4. We are an organization of Christian men and women of science who accept Jesus Christ as our Lord and Savior. The account of the special creation of Adam and Eve as one man and one woman and their subsequent fall into sin is the basis for our belief in the necessity of a Savior for all mankind. Therefore, salvation can come only through accepting Jesus Christ as our Savior.

The society's stated purpose is "publication and research which impinge on creation as an alternate view of origins".

The CRS's statement of belief was cited in the U.S. Supreme Court ruling of Edwards v. Aguillard. Its mandate that members affirm that the origin story described in Genesis was an established fact was cited by Justice Lewis F. Powell, Jr. as evidence there was a fundamentalist sectarian objective in the field of creation science, and also a fundamentalist sectarian objective in Louisiana's 1981 Balanced Treatment Act, a law requiring creation science instruction in the state's public schools wherever scientific evolution was taught. The judge ruled, "the intent of the Louisiana Legislature was to promote a particular religious belief" and therefore the teaching of creationism was unconstitutional.

=== Publications ===
The Creation Research Society Quarterly has been published since July, 1964. Creation Matters containing popular level articles has been published bi-monthly since 1996. CRS has also published an assortment of special papers, monographs and books. Creationist publications have been criticized by scientists, such as Massimo Pigliucci, as "nonsense" in their attempt to blend faith with empirical fact. Glenn R. Morton is an author of more than 20 articles published by CRS in an attempt to "solve scientific problems" of Young-Earth Creationism. Morton later left the creationist movement complaining "The reaction to the pictures, seismic data, the logic disgusted me. They were more interested in what I sounded like than in the data!".

===Early purges===
The organization's early growth allowed Lammerts to purge committee members who were insufficiently active or orthodox. Four committee members were removed: Monsma and Webb for inactivity, Harris for opposing a literal six-day creation, and Warriner after losing his university position and suggesting that the society hire him as a paid promoter. These members were replaced by George F. Howe, Bolton Davidheiser and H. Douglas Dean. Dean and Davidheiser left after only two years, Dean because of his unorthodox views on evolution, and Davidheiser because he was unable to work with Seventh Day Adventists on the committee. Marsh, an Adventist, left about the same time because he interpreted the society's weekend meetings as a religious affront.

By the end of 1964, the society had grown sufficiently that Lammerts decided to purge the society of Old Earth, Gap and Day Age creationists:

I am determined to get our organization so clearly committed to not only creation but flood geology and the young earth concept that it will later be difficult to deviate from these commitments.

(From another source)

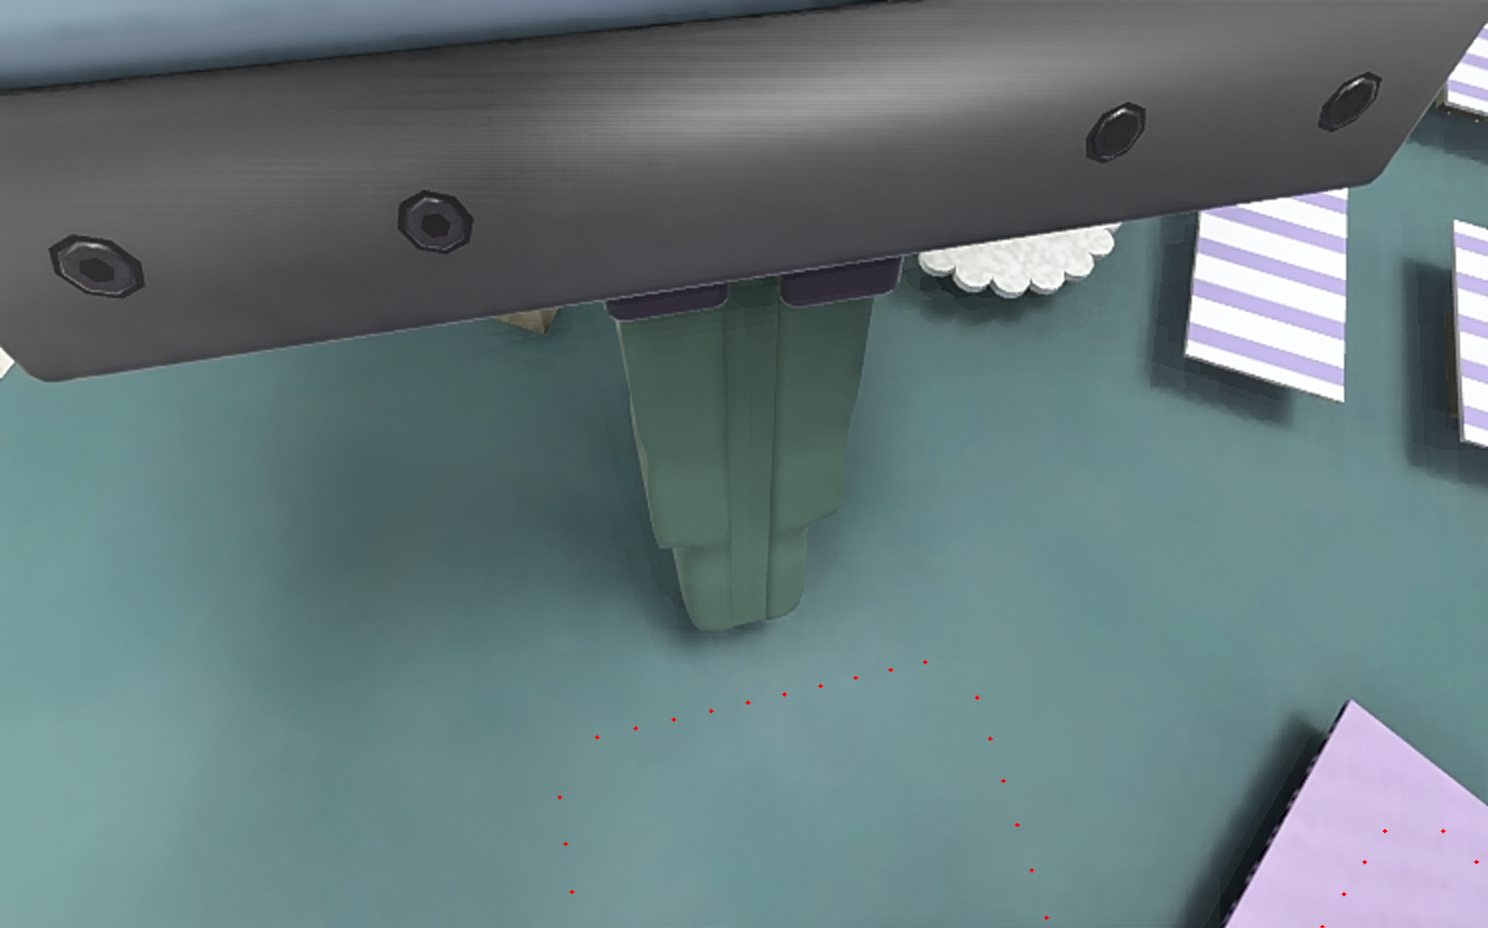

In 1967, Lammerts arranged for Morris to succeed him as chairman of the board, in order to ensure continuing fidelity to flood geology. Historian of creationism Ronald L. Numbers states that the Society "acquired a well-deserved reputation for welcoming only committed flood geologists."

===Laboratory===
The Creation Research Society maintains a working electron microscope laboratory (scanning EM and transmission EM) at the Van Andel Creation Research Center in Chino Valley, AZ, although they will be moving their operation center and research laboratories to the campus of Arizona Christian University, Glendale, AZ. In 2013 Mark Armitage and Kevin Anderson of the CRS published their findings of soft tissues in Triceratops horn collected at the Hell Creek Formation in Glendive, MT.